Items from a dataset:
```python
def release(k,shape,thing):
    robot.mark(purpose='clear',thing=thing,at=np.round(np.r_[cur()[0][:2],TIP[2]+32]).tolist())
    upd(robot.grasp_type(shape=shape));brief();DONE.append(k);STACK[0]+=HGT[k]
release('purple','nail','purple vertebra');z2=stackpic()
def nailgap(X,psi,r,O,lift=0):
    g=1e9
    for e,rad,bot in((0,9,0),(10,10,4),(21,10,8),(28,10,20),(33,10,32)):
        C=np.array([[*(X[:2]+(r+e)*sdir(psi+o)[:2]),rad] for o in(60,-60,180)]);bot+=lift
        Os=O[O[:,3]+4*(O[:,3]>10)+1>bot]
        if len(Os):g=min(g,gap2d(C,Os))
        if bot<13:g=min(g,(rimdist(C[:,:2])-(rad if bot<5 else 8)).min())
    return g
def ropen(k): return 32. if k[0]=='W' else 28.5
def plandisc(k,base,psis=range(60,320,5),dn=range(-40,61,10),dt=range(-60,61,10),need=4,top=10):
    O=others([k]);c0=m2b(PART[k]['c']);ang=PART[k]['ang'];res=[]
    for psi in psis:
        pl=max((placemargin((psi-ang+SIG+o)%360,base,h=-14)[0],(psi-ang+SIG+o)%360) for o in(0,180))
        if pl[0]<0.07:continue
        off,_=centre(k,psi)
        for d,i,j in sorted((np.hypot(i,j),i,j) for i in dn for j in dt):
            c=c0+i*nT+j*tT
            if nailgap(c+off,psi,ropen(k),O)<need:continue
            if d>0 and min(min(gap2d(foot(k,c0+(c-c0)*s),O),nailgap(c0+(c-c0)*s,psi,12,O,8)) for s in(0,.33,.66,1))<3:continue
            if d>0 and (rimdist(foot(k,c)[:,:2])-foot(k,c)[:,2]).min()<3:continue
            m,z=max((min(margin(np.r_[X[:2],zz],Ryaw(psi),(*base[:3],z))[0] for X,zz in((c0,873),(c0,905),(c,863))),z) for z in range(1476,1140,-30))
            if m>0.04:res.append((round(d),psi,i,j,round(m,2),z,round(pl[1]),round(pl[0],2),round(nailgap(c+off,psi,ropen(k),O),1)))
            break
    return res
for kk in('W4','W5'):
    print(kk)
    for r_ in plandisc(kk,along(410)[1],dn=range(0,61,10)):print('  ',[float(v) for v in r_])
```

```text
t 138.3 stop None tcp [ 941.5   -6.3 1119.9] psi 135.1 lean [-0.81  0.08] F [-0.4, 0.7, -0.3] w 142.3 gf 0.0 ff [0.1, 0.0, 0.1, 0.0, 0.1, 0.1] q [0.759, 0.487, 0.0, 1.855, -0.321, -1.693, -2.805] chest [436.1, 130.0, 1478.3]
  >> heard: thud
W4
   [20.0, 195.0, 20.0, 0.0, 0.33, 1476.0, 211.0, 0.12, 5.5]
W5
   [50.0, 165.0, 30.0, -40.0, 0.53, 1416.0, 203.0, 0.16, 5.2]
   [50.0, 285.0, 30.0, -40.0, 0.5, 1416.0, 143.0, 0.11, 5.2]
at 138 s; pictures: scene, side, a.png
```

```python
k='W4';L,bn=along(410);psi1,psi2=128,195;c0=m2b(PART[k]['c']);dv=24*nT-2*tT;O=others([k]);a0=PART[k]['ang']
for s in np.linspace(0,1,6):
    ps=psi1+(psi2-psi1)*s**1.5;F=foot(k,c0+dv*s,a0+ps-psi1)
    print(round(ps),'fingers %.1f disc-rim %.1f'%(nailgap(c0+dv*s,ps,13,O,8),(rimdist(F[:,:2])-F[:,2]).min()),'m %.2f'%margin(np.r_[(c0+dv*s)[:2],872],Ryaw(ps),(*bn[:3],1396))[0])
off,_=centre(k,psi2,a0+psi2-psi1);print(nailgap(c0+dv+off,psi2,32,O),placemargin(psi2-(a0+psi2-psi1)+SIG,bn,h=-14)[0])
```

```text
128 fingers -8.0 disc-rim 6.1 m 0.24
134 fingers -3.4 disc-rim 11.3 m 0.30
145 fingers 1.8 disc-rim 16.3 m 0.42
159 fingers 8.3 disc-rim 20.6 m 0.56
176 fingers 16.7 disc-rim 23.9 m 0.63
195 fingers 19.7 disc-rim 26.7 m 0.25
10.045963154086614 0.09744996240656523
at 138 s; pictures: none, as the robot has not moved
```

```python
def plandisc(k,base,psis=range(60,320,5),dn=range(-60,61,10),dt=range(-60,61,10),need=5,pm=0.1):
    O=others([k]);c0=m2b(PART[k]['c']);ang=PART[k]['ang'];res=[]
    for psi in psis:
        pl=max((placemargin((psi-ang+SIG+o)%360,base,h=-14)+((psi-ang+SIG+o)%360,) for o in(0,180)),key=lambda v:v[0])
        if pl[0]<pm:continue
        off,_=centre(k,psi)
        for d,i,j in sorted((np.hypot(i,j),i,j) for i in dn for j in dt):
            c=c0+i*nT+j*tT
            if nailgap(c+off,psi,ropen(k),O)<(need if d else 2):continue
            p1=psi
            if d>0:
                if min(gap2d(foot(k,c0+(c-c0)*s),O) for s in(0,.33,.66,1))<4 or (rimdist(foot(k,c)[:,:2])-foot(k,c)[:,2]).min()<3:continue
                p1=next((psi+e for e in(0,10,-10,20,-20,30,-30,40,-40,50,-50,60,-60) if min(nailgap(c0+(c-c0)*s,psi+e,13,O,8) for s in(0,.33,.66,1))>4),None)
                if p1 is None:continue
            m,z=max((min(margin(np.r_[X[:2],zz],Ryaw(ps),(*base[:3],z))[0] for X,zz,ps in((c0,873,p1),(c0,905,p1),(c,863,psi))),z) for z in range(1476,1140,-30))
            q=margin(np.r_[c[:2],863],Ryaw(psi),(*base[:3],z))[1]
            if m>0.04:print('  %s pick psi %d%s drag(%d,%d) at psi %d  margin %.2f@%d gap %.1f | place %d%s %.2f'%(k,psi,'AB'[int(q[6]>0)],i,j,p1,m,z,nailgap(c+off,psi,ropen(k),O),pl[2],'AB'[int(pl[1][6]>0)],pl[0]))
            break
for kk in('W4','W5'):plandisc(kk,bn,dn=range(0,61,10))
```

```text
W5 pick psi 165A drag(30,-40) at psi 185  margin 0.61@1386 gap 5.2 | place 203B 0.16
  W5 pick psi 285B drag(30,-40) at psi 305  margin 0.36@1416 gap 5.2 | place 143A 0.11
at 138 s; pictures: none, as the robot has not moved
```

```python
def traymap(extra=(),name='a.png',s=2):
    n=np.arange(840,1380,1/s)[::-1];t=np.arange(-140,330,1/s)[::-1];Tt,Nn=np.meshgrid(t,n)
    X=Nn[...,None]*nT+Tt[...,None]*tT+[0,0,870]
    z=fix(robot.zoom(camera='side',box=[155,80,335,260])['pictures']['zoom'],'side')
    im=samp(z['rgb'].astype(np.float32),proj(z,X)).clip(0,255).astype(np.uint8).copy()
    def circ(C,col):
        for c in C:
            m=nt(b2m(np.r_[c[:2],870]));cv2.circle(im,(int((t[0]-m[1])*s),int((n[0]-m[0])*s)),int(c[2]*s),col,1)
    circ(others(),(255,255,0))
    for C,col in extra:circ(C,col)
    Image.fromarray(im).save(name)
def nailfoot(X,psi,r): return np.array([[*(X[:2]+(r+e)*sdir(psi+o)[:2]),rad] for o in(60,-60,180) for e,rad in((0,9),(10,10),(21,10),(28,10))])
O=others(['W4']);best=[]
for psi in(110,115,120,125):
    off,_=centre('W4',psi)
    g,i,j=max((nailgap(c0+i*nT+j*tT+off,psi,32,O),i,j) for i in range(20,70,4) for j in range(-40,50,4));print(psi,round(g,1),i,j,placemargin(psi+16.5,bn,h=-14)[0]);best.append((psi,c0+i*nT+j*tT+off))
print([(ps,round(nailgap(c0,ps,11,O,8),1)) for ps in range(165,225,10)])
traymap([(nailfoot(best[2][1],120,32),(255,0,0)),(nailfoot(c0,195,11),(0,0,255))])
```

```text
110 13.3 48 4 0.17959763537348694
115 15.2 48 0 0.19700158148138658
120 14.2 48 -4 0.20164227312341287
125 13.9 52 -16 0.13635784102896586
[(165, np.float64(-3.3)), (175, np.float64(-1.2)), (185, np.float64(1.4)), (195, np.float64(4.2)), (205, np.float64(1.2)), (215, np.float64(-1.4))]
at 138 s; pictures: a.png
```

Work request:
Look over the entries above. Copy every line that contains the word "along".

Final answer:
    for r_ in plandisc(kk,along(410)[1],dn=range(0,61,10)):print('  ',[float(v) for v in r_])
k='W4';L,bn=along(410);psi1,psi2=128,195;c0=m2b(PART[k]['c']);dv=24*nT-2*tT;O=others([k]);a0=PART[k]['ang']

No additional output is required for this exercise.